Saturday, 18 May 2013

RSA Two-Key Encryption

So everything in the last seven posts has lead up to this.
The RSA Encryption Algorithm is a mathematical method of generating two encryption keys. You then encrypt a message with one key, and decrypt it using the other key.
This allows you to keep one key private, and publish the other key to the entire world.

Then there are two ways you can use these keys:
  1. You look up the public key of your friend, and encrypt a message using their public key. You have guaranteed that no-one can read the message except your friend.
  2. You encrypt a message using your private key. Everyone can read it, but no-one else but you could have sent it.
So the same technology can be used to keep secrets, and prove identity. Cool.

So how can you get two keys that encrypt and decrypt like this?
It turns out that it's possible using the simple mathematical fact that it's easy to multiply numbers together, but much harder to break a number down into its factor.

First we need to find two primes (p and q). RSA generates random numbers and uses the Fermat Primality Test to find these primes. Well there's actually more to it than this – RSA doesn't generate the random numbers in a purely random fashion – it does some extra checks to ensure that the resultant keys are hard to factor, but the concept is the same.

Then we multiply the primes together to get a modulo, n. Because we know what the two primes were, it is easy for us to calculate the totient of n $\varphi(n) = (p – 1)(q – 1)$. (There are p – 1 numbers coprime to p, and q – 1 numbers coprime to q. The total number of coprime values are just the multiple of these.)

Then we look (randomly) for a number e that is coprime to $\varphi(n)$. This can be tested by using the Euclidean Algorithm. Once we've found this, the number pair e and n become one of our encryption keys.
If e and n are coprime, we can use the Extended Euclidean Algorithm to find:
$x \cdot e + y \cdot \varphi(n) = gcd(n,e)$
$d \cdot e + y \cdot \varphi(n) = 1$
$d \cdot e = 1 + y \cdot \varphi(n)$
$d \cdot e = 1 \text{ mod } \varphi(n)$
d in this case represents the inverse of e mod $\varphi(n)$.

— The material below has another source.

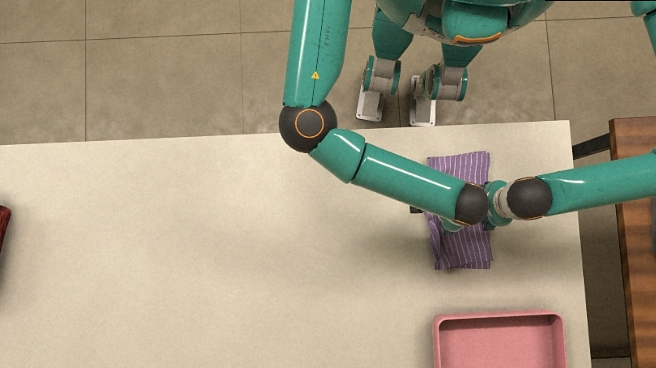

Why do we do this? Because we already know from the Euler-Fermat Theory, that raising any message m (that is coprime to n) to the power of $\varphi(n)$, we end up at 1.
We could try to factor $\varphi(n) + 1$ into two values $e \times d = \varphi(n)$ so that $(m^{e})^{d} = m^{\varphi(n)+1} = 1 \times m$. But the whole point is that we want to avoid factoring numbers if at all possible.
By finding the multiplicative inverse of e (mod $\varphi(n)$), we are instead using $(m^{e})^{e^{-1}} = m^1 = m$. The only reason this approach works, is because we wrap around every $\varphi(n)$.

Here's an example using the two primes p = 21 and p = 19.
$n = 21 \times 19$
$n = 399$
$\varphi(n) = (p – 1) (q – 1) $
$\varphi(n) = 20 \times 18 $
$\varphi(n) = 180$
I used python to select a random Integer e = 31 that is coprime to 180. (Verified by the Euclidean Algorithm).

Then using the Extended Euclidean Algorithm to find the inverse of 31 mod 180.
q r x y

180 1 0

31 0 1
5 25 1 – 5 * 0 = 1 0 – 5* 1 = -5
1 6 0 – 1* 1 = – 1 1 – 1 * – 5 = 6
4 1 1 – 4 * – 1 = 5 -5 – 4 *6 = – 29
4 0

Checking the second last line:
$ 180 \times 5 + 31 \times – 29 = 1$
$31^{-1} = – 29 \text{ mod } 180$
$31^{-1} = 151$
$31 \times 151 = 4681 = 26 \times 180 + 1 = 1 \text{ mod } 180$

Finally, lets test this by encoding a message. We have to ensure that the message is in a numerical format, and that it is coprime to n. We'll pretend that we've already converted a message into the number 14 (One of my favourite numbers).

To encode the message, we want to calculate:
$14^{31} \text{ mod } 399$
Sagemath has a power_mod method that efficiently calculates this value as:
power_mod(14,31,399) = 287

This is our encrypted message. To recover the original message we calculate:
$ 287^{151} \text{ mod } 399$
power_mod(287,151,399) = 14.
using only the message and the published key (151, 399).

There's a lot more to the RSA Algorithm that ensures it is secure. For example, we've used a message that is a pretty small value. If all our messages are this small (say the 17 most commonly used letters of the alphabet represented by the numbers 1 to 17), it may be possible to guess the private key. Using a hash ensures that the possible message is spread out across a lot of possibilities. Also, the bigger the primes, the more secure the encryption will be.